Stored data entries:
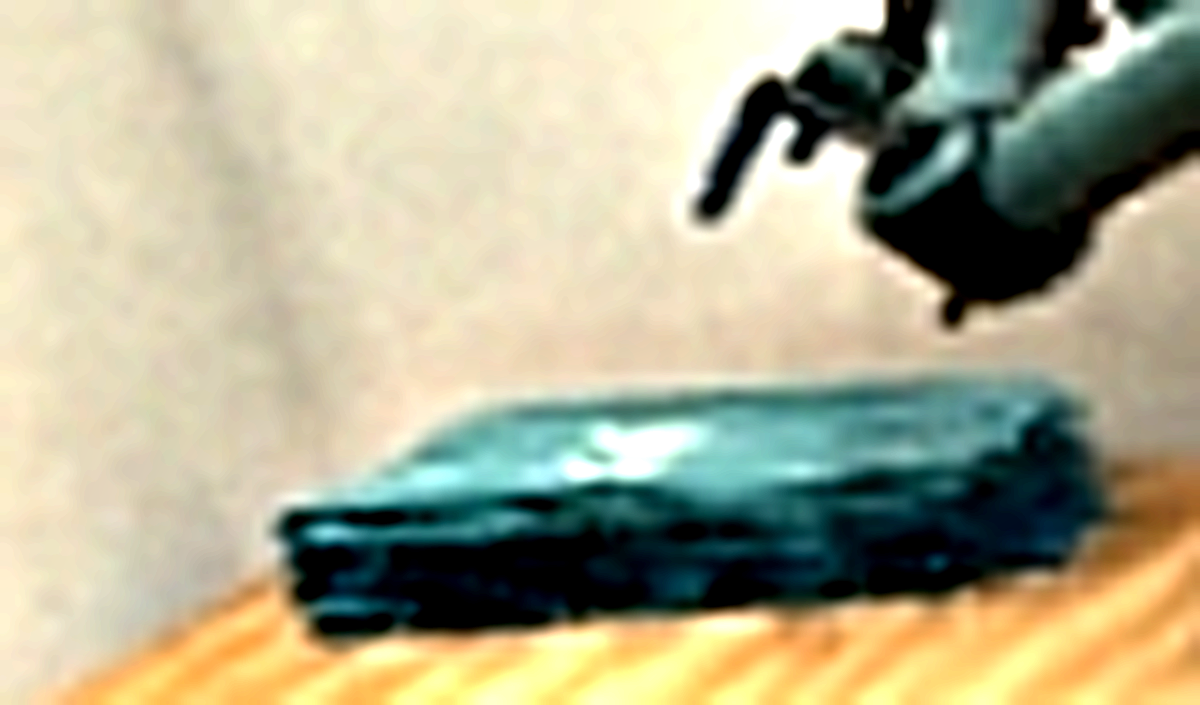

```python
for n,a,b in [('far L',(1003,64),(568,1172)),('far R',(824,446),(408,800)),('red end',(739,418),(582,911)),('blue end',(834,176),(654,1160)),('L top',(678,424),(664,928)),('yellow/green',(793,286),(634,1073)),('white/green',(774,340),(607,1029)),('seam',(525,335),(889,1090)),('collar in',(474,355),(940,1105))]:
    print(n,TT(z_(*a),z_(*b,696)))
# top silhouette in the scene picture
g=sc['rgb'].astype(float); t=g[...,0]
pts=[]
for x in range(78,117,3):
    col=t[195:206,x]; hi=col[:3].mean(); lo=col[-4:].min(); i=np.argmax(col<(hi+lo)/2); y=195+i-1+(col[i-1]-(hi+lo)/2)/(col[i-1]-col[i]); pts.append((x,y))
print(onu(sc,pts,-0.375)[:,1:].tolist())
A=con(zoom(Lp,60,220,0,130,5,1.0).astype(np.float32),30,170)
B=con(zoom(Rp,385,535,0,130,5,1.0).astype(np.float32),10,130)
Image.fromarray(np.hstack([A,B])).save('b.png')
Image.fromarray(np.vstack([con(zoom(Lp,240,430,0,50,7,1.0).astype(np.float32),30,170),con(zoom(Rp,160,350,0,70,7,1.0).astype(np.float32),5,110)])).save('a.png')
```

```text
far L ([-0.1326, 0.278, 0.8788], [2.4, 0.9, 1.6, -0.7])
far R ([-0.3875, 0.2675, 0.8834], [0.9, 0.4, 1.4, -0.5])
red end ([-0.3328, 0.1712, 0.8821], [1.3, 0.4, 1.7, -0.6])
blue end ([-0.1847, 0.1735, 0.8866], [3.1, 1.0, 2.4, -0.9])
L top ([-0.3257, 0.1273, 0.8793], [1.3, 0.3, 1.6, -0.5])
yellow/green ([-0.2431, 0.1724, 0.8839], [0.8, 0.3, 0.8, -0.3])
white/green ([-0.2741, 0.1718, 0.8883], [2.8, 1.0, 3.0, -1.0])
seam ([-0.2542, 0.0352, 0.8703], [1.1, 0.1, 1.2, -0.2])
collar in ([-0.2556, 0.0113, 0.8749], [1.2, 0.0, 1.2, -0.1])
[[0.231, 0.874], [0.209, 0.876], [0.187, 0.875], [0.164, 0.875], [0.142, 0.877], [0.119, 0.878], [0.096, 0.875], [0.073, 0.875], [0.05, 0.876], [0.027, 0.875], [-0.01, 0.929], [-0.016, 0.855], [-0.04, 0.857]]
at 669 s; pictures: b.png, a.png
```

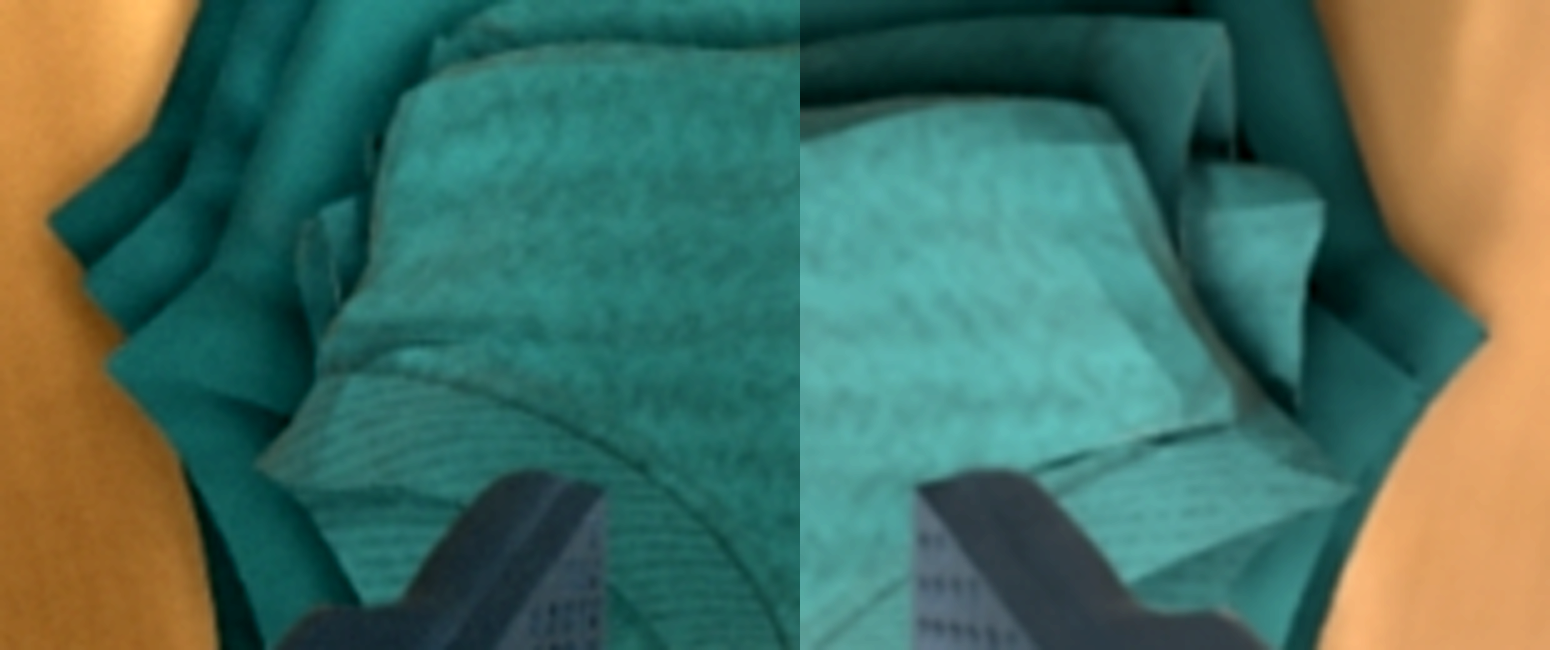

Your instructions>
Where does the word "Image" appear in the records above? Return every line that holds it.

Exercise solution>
Image.fromarray(np.hstack([A,B])).save('b.png')
Image.fromarray(np.vstack([con(zoom(Lp,240,430,0,50,7,1.0).astype(np.float32),30,170),con(zoom(Rp,160,350,0,70,7,1.0).astype(np.float32),5,110)])).save('a.png')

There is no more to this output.